Alicia Asin: It’s a story of bootstrapping. We started in 2006, right after graduating. From the very beginning we wanted to do something viable and we focused on revenue. Positive cashflow was our obsession. Because of that we started with Cooking Hacks. It made it possible to finance Libelium and acquire capital for R&D that enabled us to build the Waspmote sensor network. It has also given us the legacy of working closely with makers and universities. Tech companies often treat raising money as an end in itself, while it’s just means to an end, to get you where you want to go.

So you have never raised VC money?

No.

And you entered the market in 2006. Barely anyone recognized the term IoT back then. 10 years later, it’s one of the biggest buzzwords in tech. How has the landscape changed in those years?
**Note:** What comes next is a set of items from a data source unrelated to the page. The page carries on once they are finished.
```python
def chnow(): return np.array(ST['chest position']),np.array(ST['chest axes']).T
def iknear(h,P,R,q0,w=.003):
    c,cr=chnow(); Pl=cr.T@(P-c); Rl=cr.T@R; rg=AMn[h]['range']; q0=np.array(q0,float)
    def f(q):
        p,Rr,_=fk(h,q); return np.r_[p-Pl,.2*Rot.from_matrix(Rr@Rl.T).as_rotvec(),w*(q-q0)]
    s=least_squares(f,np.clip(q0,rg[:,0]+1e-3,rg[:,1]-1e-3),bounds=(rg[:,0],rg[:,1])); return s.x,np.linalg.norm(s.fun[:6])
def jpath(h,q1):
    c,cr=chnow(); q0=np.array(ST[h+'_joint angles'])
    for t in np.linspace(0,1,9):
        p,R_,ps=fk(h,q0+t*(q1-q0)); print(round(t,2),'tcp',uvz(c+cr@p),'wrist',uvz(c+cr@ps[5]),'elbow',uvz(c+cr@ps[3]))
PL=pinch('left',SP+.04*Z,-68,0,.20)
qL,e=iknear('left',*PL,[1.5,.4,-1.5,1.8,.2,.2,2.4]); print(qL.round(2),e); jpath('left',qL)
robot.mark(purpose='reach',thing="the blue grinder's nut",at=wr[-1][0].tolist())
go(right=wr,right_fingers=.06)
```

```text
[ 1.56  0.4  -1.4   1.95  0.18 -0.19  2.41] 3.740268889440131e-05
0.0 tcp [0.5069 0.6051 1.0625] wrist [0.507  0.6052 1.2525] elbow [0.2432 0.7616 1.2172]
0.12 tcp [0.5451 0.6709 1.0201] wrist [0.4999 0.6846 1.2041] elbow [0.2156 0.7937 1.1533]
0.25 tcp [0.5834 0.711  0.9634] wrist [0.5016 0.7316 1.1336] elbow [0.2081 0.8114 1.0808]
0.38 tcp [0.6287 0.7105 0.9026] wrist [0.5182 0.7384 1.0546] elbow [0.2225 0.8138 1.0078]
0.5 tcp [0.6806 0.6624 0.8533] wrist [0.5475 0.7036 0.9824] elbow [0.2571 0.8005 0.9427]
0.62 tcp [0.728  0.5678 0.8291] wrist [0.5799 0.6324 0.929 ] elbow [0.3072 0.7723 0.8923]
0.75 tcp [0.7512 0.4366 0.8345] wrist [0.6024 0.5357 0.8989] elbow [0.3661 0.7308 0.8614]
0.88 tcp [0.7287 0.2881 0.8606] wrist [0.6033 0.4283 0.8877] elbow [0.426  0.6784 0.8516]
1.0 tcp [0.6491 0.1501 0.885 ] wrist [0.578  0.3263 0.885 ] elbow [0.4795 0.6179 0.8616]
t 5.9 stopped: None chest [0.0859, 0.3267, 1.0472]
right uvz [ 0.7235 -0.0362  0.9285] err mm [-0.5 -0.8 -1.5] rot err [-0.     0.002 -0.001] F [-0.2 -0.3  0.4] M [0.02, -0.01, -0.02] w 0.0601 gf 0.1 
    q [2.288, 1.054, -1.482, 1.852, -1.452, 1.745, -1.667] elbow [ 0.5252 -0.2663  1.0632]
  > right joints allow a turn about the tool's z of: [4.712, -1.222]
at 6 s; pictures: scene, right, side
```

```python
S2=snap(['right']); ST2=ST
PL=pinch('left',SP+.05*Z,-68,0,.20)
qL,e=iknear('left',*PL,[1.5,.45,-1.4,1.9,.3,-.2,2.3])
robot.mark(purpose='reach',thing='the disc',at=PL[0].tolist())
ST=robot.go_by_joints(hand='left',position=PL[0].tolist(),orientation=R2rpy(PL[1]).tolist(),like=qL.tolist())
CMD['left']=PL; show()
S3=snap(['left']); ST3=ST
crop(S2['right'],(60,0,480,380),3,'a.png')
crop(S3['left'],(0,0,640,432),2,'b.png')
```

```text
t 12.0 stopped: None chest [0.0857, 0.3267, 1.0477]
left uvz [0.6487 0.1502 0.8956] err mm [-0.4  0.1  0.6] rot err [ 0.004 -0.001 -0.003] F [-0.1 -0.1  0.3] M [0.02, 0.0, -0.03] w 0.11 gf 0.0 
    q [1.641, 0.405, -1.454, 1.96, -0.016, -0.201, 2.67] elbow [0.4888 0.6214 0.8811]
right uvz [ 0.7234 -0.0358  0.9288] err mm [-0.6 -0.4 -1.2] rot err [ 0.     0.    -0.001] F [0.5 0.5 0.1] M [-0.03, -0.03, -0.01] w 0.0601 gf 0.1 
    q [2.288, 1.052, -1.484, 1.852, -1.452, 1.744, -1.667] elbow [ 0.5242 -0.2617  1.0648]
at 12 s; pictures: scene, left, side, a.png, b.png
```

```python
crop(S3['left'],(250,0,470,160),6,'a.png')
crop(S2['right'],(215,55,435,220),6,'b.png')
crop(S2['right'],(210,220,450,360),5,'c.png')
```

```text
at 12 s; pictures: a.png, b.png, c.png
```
10 years ago, people were talking about wireless sensor networks. WSN was the word, nobody was talking about IoT or smart cities yet. Many things have changed since then. First of all, people are getting excited. And we’ve also seen market education. It shows it’s a proven market. For example, in the early days of smart cities it was about deploying as many sensors as possible, the cheaper the better. Right now you talk to a municipality and they ask: what about the calibration? What about the range? How does it interfere with urban environment? These are the right questions to ask.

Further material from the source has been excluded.